How to Actually Start — Low-Stakes Entry Points That Don't Require a Total Overhaul

This isn't about a transformation. It's about a first move. Here are concrete options, roughly in order of commitment:

Listen to one episode. Not as research, not as a project — just one. The Greg Kettner episode, "If You're a Guy Who Lost His Dad… Listen to This", is a reasonable place to start. Available on Apple Podcasts or Spotify. Put it on during a drive. See what happens.

Leave a voice message about your dad. There's a feature on deaddadspodcast.com — the yellow tab on the side of the page — where you can leave a message. No audience. No performance. Just a place to say something true, even if it's short, even if it comes out wrong the first time.

Read something that doesn't sugarcoat it. It's OK That You're Not OK by Megan Devine. A Grief Observed by C.S. Lewis. Neither of them promises you closure. Both of them acknowledge reality with enough honesty that you might find yourself less alone inside it.

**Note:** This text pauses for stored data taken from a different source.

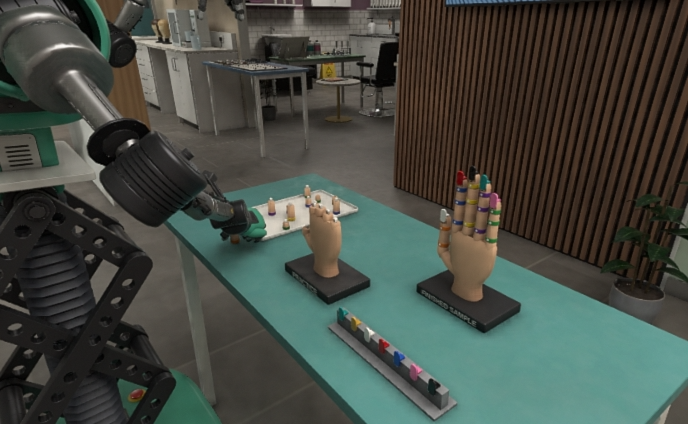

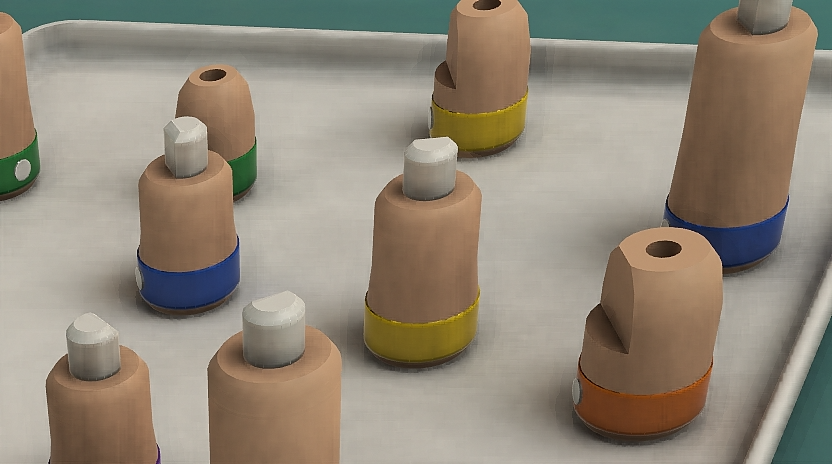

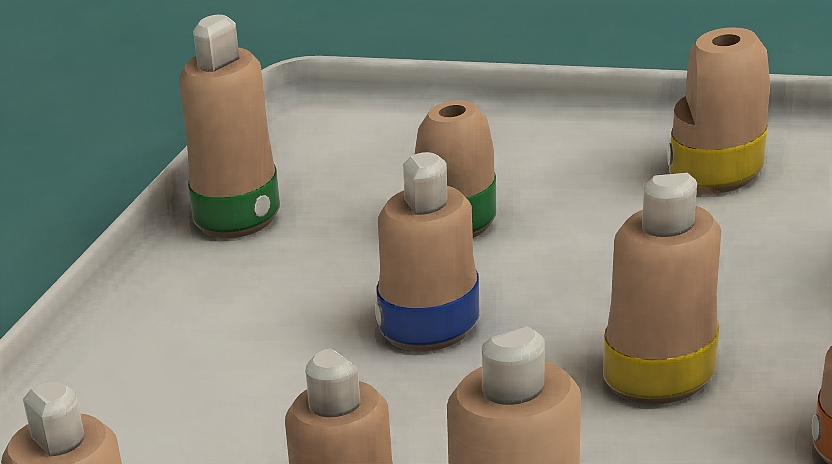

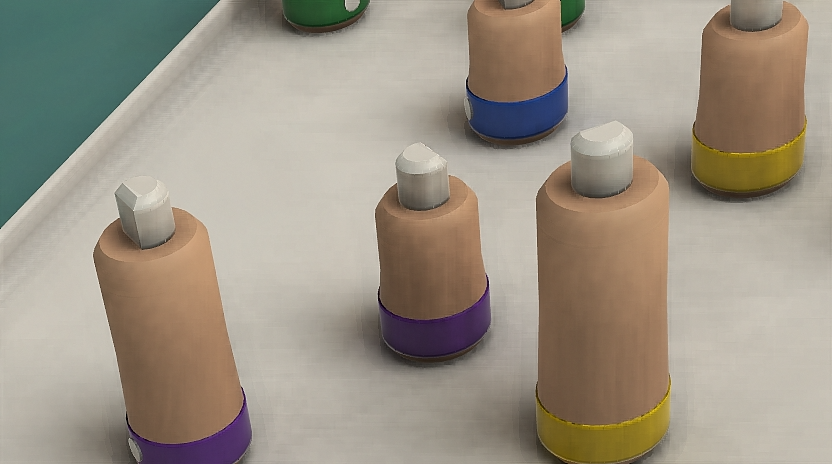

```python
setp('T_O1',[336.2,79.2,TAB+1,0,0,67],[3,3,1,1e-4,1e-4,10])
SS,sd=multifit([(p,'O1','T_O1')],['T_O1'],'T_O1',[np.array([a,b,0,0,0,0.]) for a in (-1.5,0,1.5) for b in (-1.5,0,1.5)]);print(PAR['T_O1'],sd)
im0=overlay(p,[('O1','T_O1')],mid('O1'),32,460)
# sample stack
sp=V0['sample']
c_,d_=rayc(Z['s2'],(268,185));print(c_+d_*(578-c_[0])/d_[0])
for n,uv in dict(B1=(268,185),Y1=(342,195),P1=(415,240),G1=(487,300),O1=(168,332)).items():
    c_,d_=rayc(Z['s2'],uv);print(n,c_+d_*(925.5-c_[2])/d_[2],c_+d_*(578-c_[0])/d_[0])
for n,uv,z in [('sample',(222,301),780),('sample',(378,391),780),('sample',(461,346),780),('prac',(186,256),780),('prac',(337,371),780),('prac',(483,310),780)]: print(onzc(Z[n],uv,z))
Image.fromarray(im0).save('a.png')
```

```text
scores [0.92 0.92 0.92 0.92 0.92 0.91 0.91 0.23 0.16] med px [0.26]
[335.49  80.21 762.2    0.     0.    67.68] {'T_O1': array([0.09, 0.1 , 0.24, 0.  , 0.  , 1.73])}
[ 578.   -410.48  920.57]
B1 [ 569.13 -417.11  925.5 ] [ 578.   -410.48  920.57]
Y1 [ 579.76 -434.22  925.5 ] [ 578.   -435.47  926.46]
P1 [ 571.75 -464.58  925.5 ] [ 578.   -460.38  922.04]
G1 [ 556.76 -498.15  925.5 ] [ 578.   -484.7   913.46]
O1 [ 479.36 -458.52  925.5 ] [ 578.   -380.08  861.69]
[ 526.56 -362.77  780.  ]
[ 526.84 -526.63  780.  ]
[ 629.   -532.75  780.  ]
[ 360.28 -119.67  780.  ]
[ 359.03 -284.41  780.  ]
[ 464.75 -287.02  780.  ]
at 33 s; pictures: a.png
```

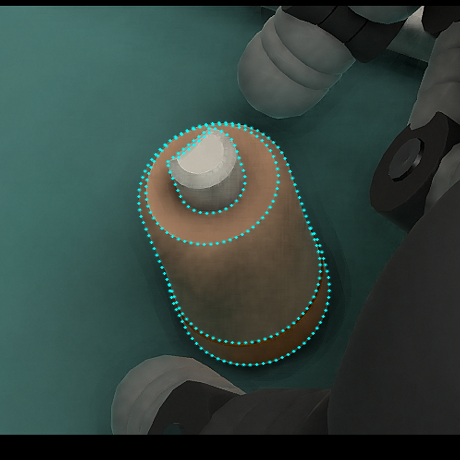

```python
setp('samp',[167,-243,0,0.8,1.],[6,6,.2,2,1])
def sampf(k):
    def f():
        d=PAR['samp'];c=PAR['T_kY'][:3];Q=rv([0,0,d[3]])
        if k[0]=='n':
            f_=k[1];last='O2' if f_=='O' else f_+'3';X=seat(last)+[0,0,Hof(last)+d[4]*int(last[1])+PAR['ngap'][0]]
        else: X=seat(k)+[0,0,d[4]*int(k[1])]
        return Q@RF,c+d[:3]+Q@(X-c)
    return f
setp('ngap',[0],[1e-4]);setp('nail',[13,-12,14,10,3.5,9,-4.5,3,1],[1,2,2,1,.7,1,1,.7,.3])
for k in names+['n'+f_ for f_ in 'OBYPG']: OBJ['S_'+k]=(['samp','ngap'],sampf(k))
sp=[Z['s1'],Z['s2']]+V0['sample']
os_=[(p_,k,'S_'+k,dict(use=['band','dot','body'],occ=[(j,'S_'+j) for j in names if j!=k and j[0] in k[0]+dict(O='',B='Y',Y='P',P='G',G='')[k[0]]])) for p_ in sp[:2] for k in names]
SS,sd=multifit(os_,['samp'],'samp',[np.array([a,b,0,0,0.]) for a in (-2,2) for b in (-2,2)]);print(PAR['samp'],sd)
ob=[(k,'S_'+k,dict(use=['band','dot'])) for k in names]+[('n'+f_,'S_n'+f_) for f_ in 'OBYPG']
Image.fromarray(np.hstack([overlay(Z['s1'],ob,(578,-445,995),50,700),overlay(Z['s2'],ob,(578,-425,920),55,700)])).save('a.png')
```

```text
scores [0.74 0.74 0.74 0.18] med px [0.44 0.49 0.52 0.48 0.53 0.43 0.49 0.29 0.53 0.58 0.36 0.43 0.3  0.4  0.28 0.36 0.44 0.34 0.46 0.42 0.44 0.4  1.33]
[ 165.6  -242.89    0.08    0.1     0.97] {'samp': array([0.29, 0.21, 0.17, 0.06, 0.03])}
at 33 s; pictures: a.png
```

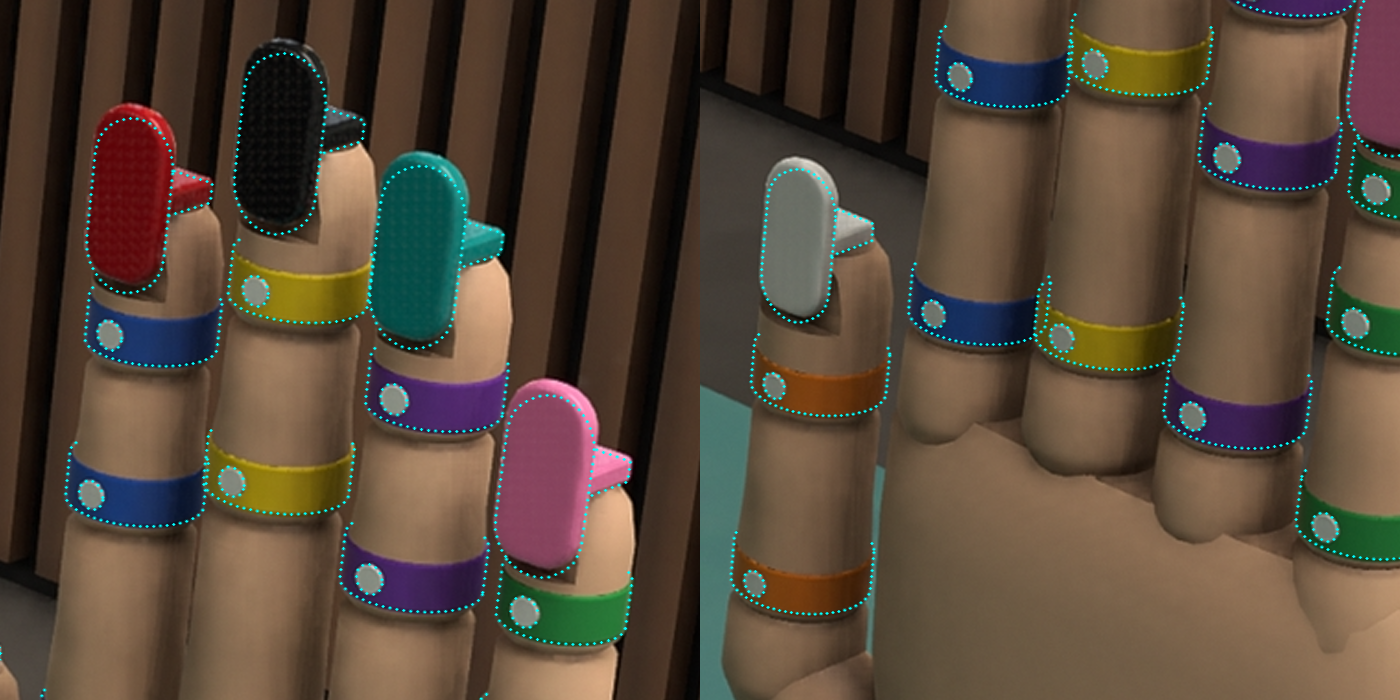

Talk to someone. If in-person feels like too much, BetterHelp offers online access to therapists. Open Path Psychotherapy has lower-cost options if money is a factor. If you want peer support rather than clinical help, GriefShare runs groups in most cities, and r/GriefSupport is not perfect but often honest in a way that counts.

If things are darker than grief and you need support right now: in Canada, Talk Suicide Canada is available at 1-833-456-4566. In the US, call or text 988. In the UK and Ireland, Samaritans is at 116 123.

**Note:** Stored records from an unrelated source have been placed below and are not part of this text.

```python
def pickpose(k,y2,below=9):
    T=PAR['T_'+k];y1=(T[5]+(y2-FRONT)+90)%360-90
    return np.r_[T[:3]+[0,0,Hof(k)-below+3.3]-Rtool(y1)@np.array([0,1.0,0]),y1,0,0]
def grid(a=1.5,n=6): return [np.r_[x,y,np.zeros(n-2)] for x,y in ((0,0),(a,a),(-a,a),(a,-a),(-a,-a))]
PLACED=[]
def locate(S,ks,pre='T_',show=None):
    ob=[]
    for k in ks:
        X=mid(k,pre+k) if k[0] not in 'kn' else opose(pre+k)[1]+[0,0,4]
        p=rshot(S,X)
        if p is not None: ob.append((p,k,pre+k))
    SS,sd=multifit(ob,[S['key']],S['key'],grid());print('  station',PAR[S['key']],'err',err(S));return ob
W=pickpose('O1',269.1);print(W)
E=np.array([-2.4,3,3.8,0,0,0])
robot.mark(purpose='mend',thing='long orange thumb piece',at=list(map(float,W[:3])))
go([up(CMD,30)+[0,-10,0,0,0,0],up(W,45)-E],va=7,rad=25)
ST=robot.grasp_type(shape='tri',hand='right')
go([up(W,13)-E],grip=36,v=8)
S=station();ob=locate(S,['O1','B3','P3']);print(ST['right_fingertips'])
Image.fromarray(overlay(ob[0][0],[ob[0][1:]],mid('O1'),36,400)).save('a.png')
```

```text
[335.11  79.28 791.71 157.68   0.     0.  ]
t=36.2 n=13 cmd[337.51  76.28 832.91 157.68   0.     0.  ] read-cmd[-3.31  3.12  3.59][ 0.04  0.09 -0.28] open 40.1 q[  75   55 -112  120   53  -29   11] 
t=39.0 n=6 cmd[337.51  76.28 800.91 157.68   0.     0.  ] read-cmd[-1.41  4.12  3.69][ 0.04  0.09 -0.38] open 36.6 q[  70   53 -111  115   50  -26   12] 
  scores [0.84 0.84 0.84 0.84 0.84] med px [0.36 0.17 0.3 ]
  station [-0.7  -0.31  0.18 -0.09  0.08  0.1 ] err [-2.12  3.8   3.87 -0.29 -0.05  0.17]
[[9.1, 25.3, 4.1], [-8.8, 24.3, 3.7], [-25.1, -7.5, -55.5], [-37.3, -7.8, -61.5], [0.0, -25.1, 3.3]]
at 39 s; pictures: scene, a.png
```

None of these require you to overhaul your self-image or publicly renegotiate what kind of man you are. They just require one small move in the direction of honesty.

Grief isn't something you solve. It's something you learn to live alongside. The script that told you to stay strong was trying to help, in the only language it had. But it was wrong about what strong actually means — and somewhere, you probably already know that.